Apply c in the N(t) function to get N(t) for the given problem

\[N(t)={1050t^-3}-220t +5700\]

Question 3

Find the total area of the red rectangles in the figure below, where the equation of the line is \[f(x)=2x-9\]

The red rectangles lower limit is 4.5 The red rectangles upper limit is 8.5

Integration of the function with the above limits would provide the answer.

gn_funct <- function(x) {2*x-9}
area_fn <- integrate(gn_funct,4.5,8.5)
area_fn
## 16 with absolute error < 1.8e-13

The answer is 16 with absolute error < 1.8e-13

Question 4

Find the area of the region bounded by the graphs of the given equations.

\[y=x^2-2x-2,y=x+2\]

Enter your answer below.

Given two equations

\[y = x^2-2x-2, y = x + 2\]

Solving the above equation will provide us the intercept points of the function

x = -2, x = 5

By using the above two points we can plot the graph in R

limits <- seq(-2,5,0.5)

y1 <- function(x) {x^2-2*x-2}
y2 <- function(x) {x+2}
plot(limits, y1(limits), type='l', col="green", xlab="x-Axis", ylab="y-Axis")
lines(limits, y2(limits), type='l', col="red", xlab="x-Axis", ylab="y-Axis")
abline(h=0)

To find the areas we need to find the intersecting points

The points are -1, 4

Integrating the function with the above limits would provide the areas

gn_funct <- function(x) {x^2-2*x-2}
area_fn <- integrate(gn_funct,-1,4)
area_fn
## -3.333333 with absolute error < 1.2e-13

The area for the plot \[y=x^2-2x-2\] is

-3.333333 with absolute error < 1.2e-13

gn_funct <- function(x) {x+2}
area_fn <- integrate(gn_funct,-1,4)
area_fn
## 17.5 with absolute error < 1.9e-13

The area for the plot \[y=x+2\] is

17.5 with absolute error < 1.9e-13

Total Area = 17.5+3.3 = ~20

Question 5

A beauty supply store expects to sell 110 flat irons during the next year. It costs $3.75 to store one flat iron for one year. There is a fixed cost of $8.25 for each order. Find the lot size and the number of orders per year that will minimize inventory costs.

\[C = 8.25*x+3.75*\dfrac {\dfrac {110}{x}}{2}\]

Simplyfying above would give us

\[C = 8.25*x+\dfrac{206.25}{x}\]

\[C' = 8.25-\dfrac{206.25}{x^2}\]

Let Cā€™=0

\[8.25-\dfrac{206.25}{x^2}=0\] \[8.25x^2-206.25=0\] \[x^2=206.25/8.25\] \[x^2=25\] \[x=5\]

Number of orders to minimize inventory costs is 5 and lot size is 110/5 = 22.

Question 6

Use integration by parts to solve the integral below.

\[ \int_{}^{}ln(9x)x^6dx\]

The Integration by parts formula is

\[ \int_{}^{}udv\] = uv - \[ \int_{}^{}vdu\]

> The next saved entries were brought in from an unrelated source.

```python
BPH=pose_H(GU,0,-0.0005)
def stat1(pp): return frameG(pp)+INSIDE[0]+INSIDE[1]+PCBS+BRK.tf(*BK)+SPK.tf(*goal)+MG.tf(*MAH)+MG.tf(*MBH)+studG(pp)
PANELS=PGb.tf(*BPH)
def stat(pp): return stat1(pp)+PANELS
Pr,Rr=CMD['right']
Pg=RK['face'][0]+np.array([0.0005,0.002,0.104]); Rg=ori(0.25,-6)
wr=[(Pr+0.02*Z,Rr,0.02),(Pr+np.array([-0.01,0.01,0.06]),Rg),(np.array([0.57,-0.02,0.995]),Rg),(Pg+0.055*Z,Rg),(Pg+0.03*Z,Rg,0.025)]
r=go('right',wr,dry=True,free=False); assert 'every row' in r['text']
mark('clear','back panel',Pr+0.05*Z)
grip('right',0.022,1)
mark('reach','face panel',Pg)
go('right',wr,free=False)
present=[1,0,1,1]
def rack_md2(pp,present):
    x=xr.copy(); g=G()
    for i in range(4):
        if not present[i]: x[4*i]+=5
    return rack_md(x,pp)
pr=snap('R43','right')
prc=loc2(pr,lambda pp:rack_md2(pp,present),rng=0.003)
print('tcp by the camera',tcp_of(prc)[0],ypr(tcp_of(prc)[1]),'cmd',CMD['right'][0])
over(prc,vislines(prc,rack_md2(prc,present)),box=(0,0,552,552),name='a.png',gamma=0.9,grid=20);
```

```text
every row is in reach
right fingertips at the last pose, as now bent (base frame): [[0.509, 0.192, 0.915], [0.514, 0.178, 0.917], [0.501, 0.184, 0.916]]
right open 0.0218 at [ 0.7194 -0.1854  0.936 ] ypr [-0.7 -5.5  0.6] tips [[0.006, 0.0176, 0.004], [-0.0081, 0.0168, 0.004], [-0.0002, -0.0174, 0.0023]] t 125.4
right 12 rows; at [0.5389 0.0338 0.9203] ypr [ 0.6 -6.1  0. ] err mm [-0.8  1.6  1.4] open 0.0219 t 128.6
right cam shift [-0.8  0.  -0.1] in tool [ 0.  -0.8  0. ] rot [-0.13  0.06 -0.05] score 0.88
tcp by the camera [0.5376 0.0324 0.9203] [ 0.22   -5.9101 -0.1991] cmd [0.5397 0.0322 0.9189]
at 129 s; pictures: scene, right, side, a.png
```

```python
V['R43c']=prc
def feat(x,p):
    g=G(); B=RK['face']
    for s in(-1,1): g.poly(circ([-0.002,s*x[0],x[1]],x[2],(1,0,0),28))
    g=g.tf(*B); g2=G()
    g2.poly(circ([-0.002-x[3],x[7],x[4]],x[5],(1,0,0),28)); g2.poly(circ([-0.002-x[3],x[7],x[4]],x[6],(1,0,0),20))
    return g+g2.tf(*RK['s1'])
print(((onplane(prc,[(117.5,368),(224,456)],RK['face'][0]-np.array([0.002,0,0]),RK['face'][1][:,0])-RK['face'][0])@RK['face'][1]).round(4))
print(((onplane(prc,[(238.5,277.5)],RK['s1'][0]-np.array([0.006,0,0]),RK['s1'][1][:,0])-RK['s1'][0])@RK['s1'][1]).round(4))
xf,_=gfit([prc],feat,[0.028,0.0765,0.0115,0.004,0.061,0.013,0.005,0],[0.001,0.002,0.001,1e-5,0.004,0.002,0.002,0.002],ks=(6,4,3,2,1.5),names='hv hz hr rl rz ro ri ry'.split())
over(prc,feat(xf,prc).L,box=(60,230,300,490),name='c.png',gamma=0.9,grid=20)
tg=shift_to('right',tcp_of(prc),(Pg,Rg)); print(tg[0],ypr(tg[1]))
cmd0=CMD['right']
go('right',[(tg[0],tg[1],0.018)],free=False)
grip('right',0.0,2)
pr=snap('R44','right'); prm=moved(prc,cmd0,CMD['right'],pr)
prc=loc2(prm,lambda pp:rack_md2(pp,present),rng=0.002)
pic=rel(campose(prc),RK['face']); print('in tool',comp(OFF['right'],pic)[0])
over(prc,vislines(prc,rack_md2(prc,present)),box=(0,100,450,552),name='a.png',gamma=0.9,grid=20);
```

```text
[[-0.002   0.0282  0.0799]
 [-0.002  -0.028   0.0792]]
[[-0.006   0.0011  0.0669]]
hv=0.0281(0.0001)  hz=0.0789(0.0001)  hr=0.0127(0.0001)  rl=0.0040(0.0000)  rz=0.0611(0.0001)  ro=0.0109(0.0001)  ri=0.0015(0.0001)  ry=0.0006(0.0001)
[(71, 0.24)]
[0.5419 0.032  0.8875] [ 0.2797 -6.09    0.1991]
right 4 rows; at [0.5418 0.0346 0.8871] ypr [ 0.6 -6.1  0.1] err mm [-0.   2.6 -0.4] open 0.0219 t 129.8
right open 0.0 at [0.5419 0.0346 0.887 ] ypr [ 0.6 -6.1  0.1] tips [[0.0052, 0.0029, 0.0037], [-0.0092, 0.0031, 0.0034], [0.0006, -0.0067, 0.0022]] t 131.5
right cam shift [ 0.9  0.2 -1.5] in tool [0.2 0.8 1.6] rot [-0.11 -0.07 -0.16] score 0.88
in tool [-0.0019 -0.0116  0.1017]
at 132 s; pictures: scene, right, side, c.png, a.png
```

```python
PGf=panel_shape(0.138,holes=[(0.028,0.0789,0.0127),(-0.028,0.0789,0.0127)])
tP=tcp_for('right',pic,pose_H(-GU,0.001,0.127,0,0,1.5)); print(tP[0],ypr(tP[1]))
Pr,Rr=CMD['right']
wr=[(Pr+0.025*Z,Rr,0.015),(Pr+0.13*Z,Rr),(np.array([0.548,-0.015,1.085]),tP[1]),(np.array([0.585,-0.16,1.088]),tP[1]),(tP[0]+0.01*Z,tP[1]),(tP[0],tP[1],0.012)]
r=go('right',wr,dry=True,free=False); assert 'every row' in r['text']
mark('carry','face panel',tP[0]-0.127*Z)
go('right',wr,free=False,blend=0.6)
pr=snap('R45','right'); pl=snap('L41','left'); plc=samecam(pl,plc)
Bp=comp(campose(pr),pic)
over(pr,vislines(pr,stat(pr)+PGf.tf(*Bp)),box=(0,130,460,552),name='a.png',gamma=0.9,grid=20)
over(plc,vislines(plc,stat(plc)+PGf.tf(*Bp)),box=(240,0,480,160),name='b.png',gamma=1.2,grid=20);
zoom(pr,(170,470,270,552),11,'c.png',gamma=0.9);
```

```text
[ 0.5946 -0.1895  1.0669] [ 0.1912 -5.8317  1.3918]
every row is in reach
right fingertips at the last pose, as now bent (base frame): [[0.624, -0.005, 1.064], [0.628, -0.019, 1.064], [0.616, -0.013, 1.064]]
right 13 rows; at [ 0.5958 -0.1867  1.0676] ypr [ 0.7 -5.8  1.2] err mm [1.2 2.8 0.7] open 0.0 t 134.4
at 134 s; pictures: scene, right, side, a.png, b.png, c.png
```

\[ u = ln(9x) \] \[ dv = x^6dx \] \[ du/dx = 1/x \] \[ v = \int_{}^{}x^6dx \]

Substituting above in the formula would give us

\[ \int_{}^{}ln(9x)x^6dx = ln(9x)\int_{}^{}x^6dx - \int_{}^{}\int_{}^{}x^6dxdx/x\]

Solving the above equation would provide us the final answer

\[\dfrac{x^7}{7}(ln(9x)-\dfrac{1}{7})\]

Question 7

Determine whether f ( x ) is a probability density function on the interval [1, e^6] . If not, determine the value of the definite integral.

\[ f(x)= dfrac{1}{6x}\]

Lets test this by integrating the function with the limits

gn_funct <- function(x) {1/(6*x)}
area_fn <- integrate(gn_funct,1,exp(6))
area_fn
## 1 with absolute error < 9.3e-05

The value is 1 which shows the function is PDF within the limits.